Unless I'm mistaken, the 1999 Tokai incident in Japan did not involve a reactor (i.e., this wasn't anywhere near a place controlled fission was supposed to occur) but happened at a fuel processing facility owned by a mining company.

Yes and no: Tokaimura and the surrounding region Hitachi in Ibaraki Prefecture, just to the northeast of Tokyo, is the heartland of Japan's nuclear industry.

The workers may have been employed by Sumitomo Metals, but as part of a conglomerate in this case the company was assisting with creating nuclear fuel for the Joyo experimental breeder reactor, which was operated by state-owned Japan Nuclear Fuels (they changed names a few times; but in Tsuruga, where the entity operated the Tsuruga reactor, it's know as Nihon Genden). The Joyo breeder reactor is located at the large nationally-owned nuclear complex in Oarai, just south of Tokaimura.
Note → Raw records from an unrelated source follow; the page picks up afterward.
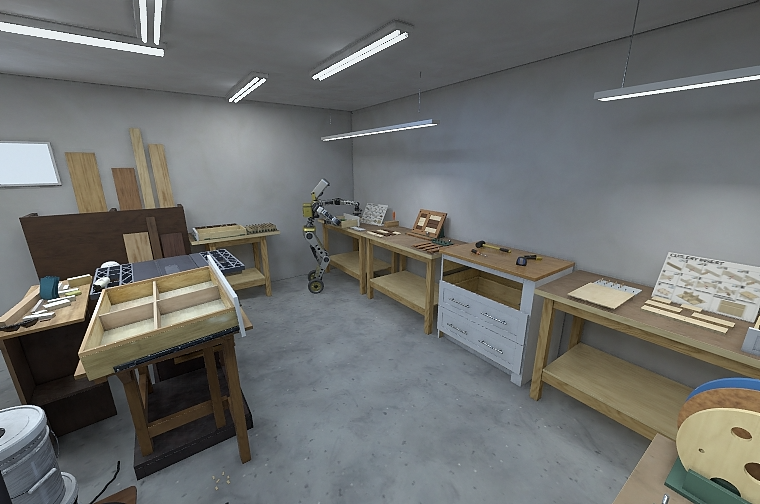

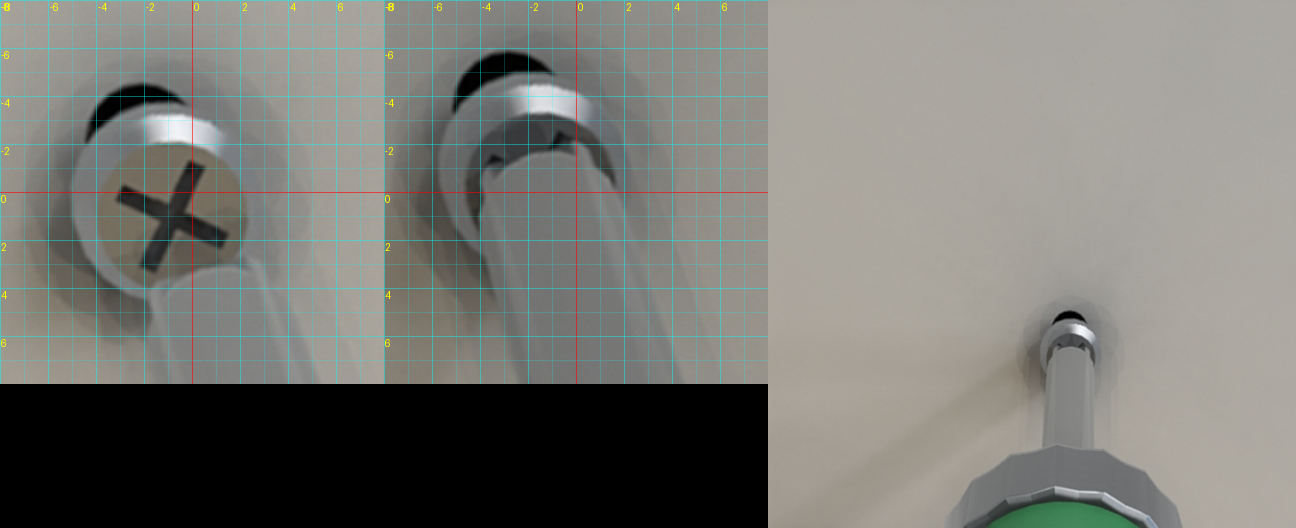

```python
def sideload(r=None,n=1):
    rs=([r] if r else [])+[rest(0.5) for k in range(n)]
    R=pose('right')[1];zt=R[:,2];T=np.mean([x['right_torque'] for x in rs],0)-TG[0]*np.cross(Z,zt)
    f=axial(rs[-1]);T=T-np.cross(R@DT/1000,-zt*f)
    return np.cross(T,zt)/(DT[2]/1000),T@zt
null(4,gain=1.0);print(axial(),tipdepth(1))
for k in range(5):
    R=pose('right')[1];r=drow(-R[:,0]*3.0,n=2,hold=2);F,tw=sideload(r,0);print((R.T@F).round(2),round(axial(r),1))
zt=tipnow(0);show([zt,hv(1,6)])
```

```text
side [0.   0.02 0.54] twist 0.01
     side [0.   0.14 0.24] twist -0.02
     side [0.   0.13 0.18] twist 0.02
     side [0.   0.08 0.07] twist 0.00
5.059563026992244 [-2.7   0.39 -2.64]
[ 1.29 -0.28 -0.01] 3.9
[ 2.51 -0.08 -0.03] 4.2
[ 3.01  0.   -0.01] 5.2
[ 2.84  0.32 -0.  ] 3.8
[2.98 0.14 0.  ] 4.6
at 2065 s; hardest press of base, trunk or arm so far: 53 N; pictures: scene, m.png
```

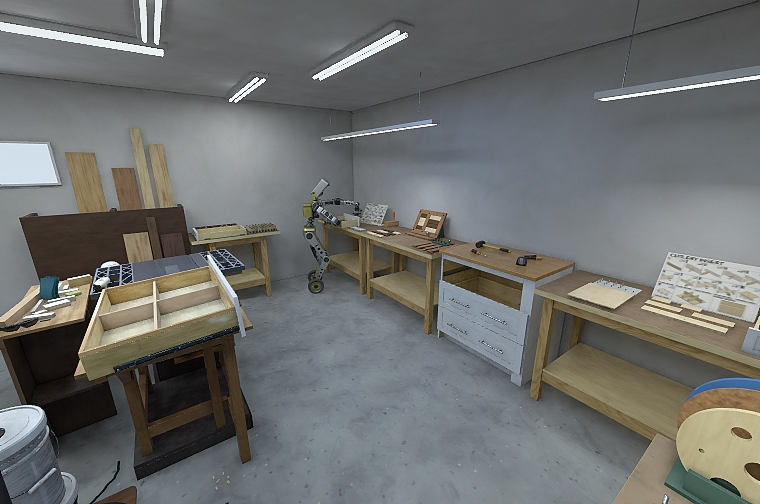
So anyway, it wasn't at a reactor per se, but the reactor was close by. And the the nuclear core we're talking about in Los Alamos was absolutely nowhere near a nuclear reactor or a nuclear bomb.
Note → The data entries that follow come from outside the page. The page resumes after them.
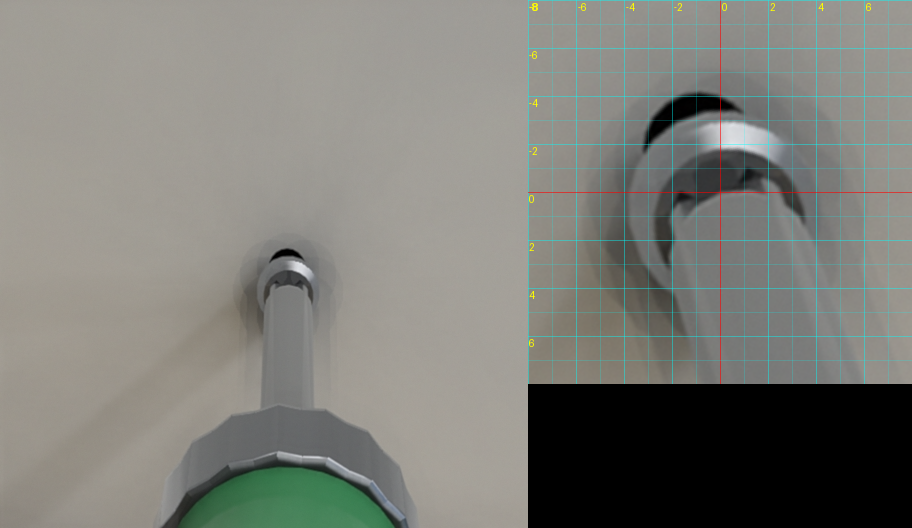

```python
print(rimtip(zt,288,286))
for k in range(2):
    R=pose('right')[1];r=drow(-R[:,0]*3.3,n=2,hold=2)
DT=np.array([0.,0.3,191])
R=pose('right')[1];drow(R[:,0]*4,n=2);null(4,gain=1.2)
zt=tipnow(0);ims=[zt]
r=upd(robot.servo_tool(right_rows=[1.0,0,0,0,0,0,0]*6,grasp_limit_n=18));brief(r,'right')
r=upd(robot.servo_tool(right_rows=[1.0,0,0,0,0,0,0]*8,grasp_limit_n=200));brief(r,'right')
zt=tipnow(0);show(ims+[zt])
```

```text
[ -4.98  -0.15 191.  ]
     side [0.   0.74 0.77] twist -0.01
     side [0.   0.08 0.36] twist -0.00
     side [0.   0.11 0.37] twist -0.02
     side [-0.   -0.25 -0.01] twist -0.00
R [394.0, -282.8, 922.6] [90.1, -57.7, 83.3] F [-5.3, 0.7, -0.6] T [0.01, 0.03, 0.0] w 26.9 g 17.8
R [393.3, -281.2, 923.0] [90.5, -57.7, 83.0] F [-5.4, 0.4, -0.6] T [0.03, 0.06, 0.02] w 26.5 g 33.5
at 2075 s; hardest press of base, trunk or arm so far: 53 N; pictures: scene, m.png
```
Note: I was living in Omika, across the river from Tokai, during the fire at the reprocessing plant in 1997, and I have lived in 2 other nuclear town, Shika and Tsuruga) during my 20+ years in Japan.
posted by My Dad at 7:46 PM on May 22, 2016 [4 favorites]


Oh god I've seen pictures of this in a book of declassified photos from the Manhattan project. They took photos of his hand periodically throughout the what 72 hours he survived after this...it...well, it melted. D:
posted by sexyrobot at 8:24 PM on May 22, 2016 [3 favorites]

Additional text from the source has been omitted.